Seakan dibubuhi garam pada luka yang baru saja ditorehkannya, kini aku melihat Zayyan mendekatkan wajahnya pada siswi itu dan mencium kening siswi itu, kemudian mereka berpelukan sangat erat.
Zayyan mencium dan memeluk perempuan lain disaat ia tidak pernah sama sekali melakukannya padaku. Ditambah, ini di sekolah. Ia selalu mengatakan di sekolah kami harus berhati-hati. Bahkan saat aku memegang tangannya waktu itu di depan UKS, ia tidak membiarkanku menggenggam tangannya terlalu lama. Ia juga tidak pernah mencoba untuk membawaku diam-diam seperti ini untuk bertemu.
'Kenapa Ga?

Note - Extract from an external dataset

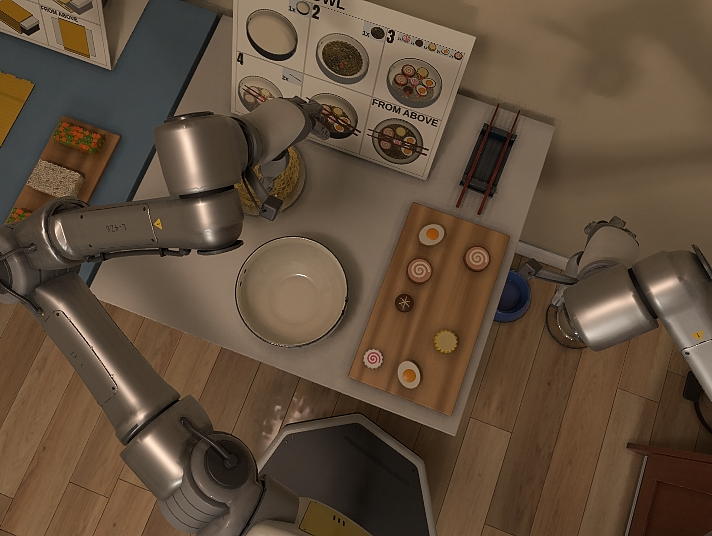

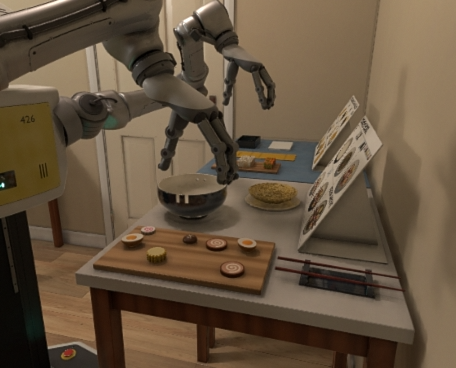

Apa aku salah mengartikan perasaan kamu yang aku rasakan sangat tulus? Apa semua yang kamu bilang sama aku itu cuma kebohongan? Apa hanya aku yang merasakan ini semua?' batinku mulai membombardir otakku dengan pertanyaan-pertanyaan sejenis.
Dengan tangan gemetar aku merogoh saku celanaku dan mengambil ponselku. Aku mencoba meneleponnya. Berkali-kali. Namun ia tidak mengangkatnya. Bahkan mencoba melihat siapa yang menelepon saja tidak. Ia masih memeluk siswi itu dengan begitu mesranya.
Aku memutuskan untuk pergi, jika panggilan terakhirku ini tidak juga tersambung padanya. Aku tidak ingin membuat keributan di sekolah ini dengan melabrak Zayyan yang tertangkap basah selingkuh di belakangku. Aku tidak ingin ia terkena masalah, lalu beasiswanya dicabut. Aku tidak tega melakukannya.
Aku merutuki diriku sendiri yang masih saja mempedulikannya di saat ia sudah berkhianat padaku seperti ini. Satu yang pasti, setelah ini aku dan Zayyan selesai.
Diabaikan, aku tidak apa-apa. Diselingkuhi? Tidak. Aku tidak bisa. Tak ada alasan untuk mempertahankan sebuah hubungan ketika sudah tidak ada lagi kesetiaan di dalamnya.
"Halo?" Aku tersentak kaget saat tiba-tiba saja panggilanku pada Zayyan tersambung.
"Loh, ini siapa?" tanyaku keheranan.
"Ini Hyuga, Yang. Kenapa? Kok kamu kayak yang bingung?" aku semakin mengerutkan dahiku. Air mata yang sudah membanjiri pipiku aku seka dengan kasar.
Aku melihat ke arah layarku, dan betul, nomor yang sedang tersambung dengan teleponku adalah nomor Zayyan. Suaranya juga suara Zayyan. Tapi mengapa di saat yang sama aku melihat Zayyan berpelukan dengan perempuan lain?